Terça-feira, 27 de fevereiro de 2018
Governo da China tenta pôr
fim ao que qualifica como 'atos obscenos' (Foto: Getty Images/ BBC)
A música ressoa por meio de alto-falantes
barulhentos e strippers dançam no ritmo, enquanto os demais participantes do
evento acompanham a melodia assobiando. Mas não estamos falando exatamente de
uma festa, e sim de cortejos fúnebres em alguns lugares da China.
No início deste ano, o governo do país reforçou sua
oposição a essa prática não só em funerais, mas também em casamentos e templos,
classificando-a como “obscena e vulgar”.
No entanto, ela persiste. E não é a primeira vez que se
tenta aboli-la.
Mas por que as
pessoas contratam strippers para funerais?
Uma das teorias indica que essas dançarinas são usadas
como isca para atrair um número maior de pessoas aos funerais, uma vez que a
presença de uma grande multidão é vista como uma forma de honrar o falecido.
Em alguns lugares, essa prática também está relacionada
ao “culto à reprodução”.
“Em algumas culturas locais, a dança com elementos
eróticos pode ser usada para transmitir os desejos do falecido de ser abençoado
com muitos filhos”, disse Huang Jianxing, professor da Universidade Fujian, ao
jornal estatal Global Times.
Outra hipótese sugere que a contratação de strippers pode
ser vista como uma demonstração de riqueza.
“As famílias das zonas rurais da China são mais propensas
a mostrar que têm dinheiro gastando o equivalente a várias vezes sua renda
anual contratando atores, cantores, comediantes e strippers para confortar os
parentes em luto e entretê-los”, disse o Global Times.
Prática recente
Ainda que seja próprio das áreas rurais da China, na
verdade é em Taiwan, onde teve suas origens, que esse fenômeno é muito mais
comum.
“A primeira vez que a prática de contratação de strippers
para funerais chamou amplamente a atenção da opinião pública foi em Taiwan, em
1980”, disse à BBC o antropólogo Marc Moskowitz, da Universidade da Carolina do
Sul, no EUA.
“Tornou-se muito comum em Taiwan, enquanto na China o
governo tem sido tão restritivo que muita gente nunca ouviu nem falar disso”,
disse ele.
Mas mesmo em Taiwan a prática não é muito frequente nas
grandes cidades.
“Por estar em uma área obscura entre a legalidade e a
ilegalidade, a presença de strippers é menos comum nos centros urbanos, embora
com frequência possa ser vista nas periferias de muitas cidades”, disse
Moskowitz.
No ano passado, houve um funeral em Taiwan em que 50
dançarinas de pole dancing faziam suas piruetas nos tetos de jipes na cidade de
Chiayi, no sul do país.
A “cerimônia” era para honrar um político local que, de
acordo com sua família, havia pedido “por meio de um sonho” para ter um funeral
colorido.
Combate
ostensivo
A perseguição das autoridades chinesas agora é apenas a
mais recente tentativa de pôr fim à prática.

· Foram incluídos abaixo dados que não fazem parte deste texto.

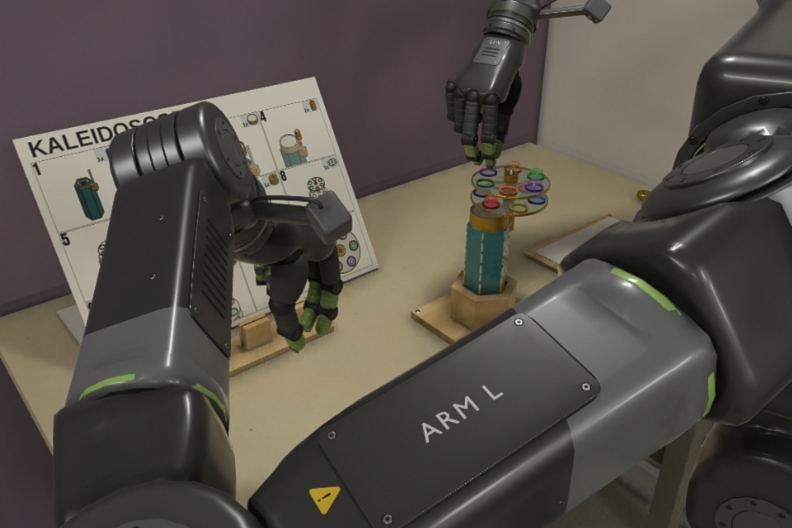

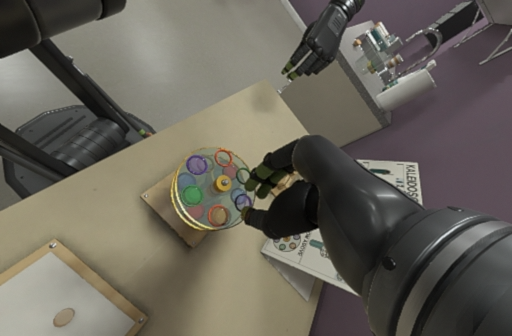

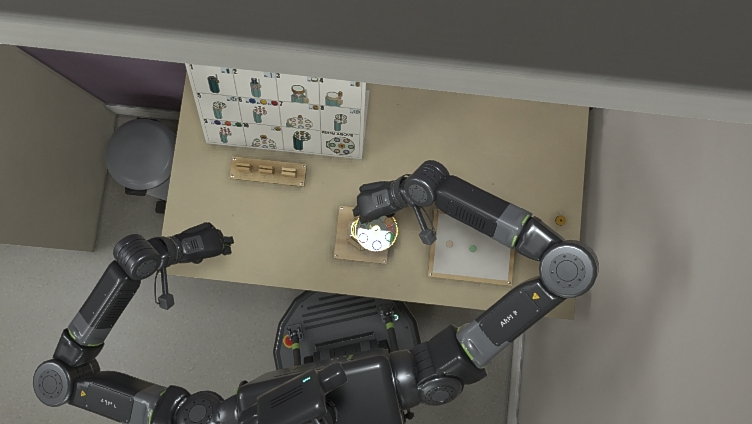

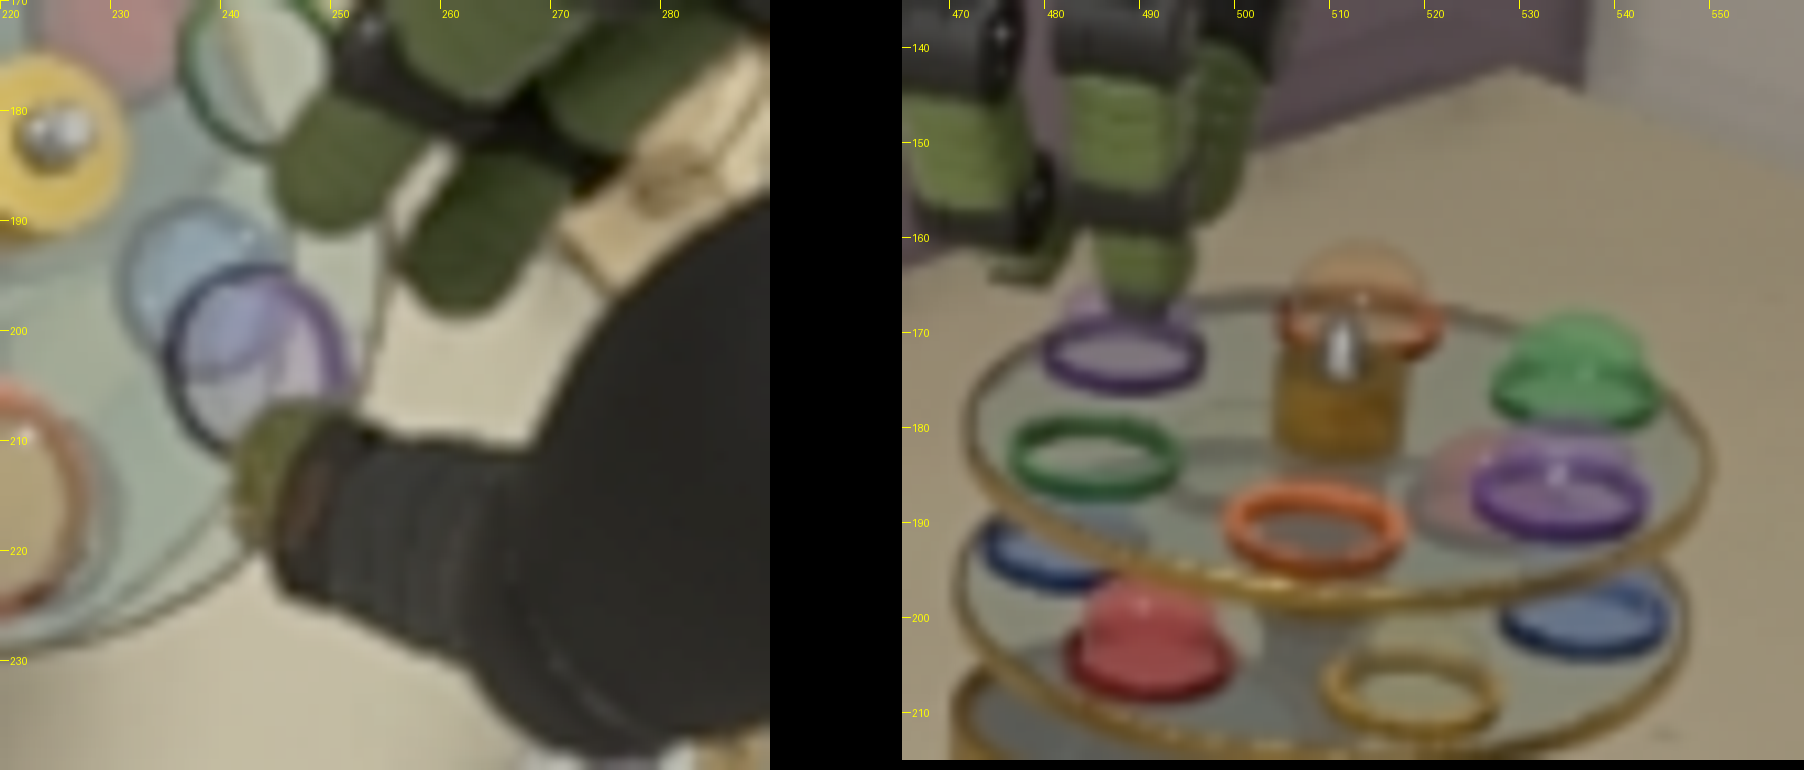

Uma nova campanha do Ministério da Cultura será
direcionada particularmente as províncias de Henan, Anhui, Jiangsu e Hebei.
Como parte dela, o governo colocou em operação uma linha
telefônica para denúncias, por meio da qual espera que os cidadãos informem
qualquer “ação errada” cometida em um funeral em troca de uma recompensa
financeira.
É difícil saber se a prática desaparecerá completamente.
O que é claro é que o governo chinês não vai parar de persegui-la até lá.
O
Ministério da Cultura qualificou esse tipo de ação como “não civilizada” e
anunciou que qualquer um que contratar uma stripper para atrair pessoas a um
funeral será “duramente punido”.
“O governo da China se vê como uma figura paterna que
precisa guiar seus cidadãos. Eles estão preocupados com a exibição pública de
corpos nus e a influência que isso poderia ter na sociedade, especialmente
porque as crianças muitas vezes veem esses espetáculos”, disse Moskowitz,
advertindo que talvez não seja tão fácil eliminar essa prática.
“O fato de continuar a ser realizada, apesar de
perseguida pelas leis, demonstra o quão persistente ela é”, acrescenta.
Em 2006, os dirigentes de cinco empresas de strip-tease
na província oriental de Jiangsu foram presos após centenas de pessoas
participarem do funeral de um fazendeiro, no qual a prática foi realizada.
Em 2015, comunidades das províncias de Hebei e Jiangsu
alcançaram grande notoriedade nas redes sociais quando foi descoberto que
haviam convidado strippers para realizar “atos obscenos” nos funerais. O
governo, mais uma vez, puniu os organizadores e as dançarinas envolvidas.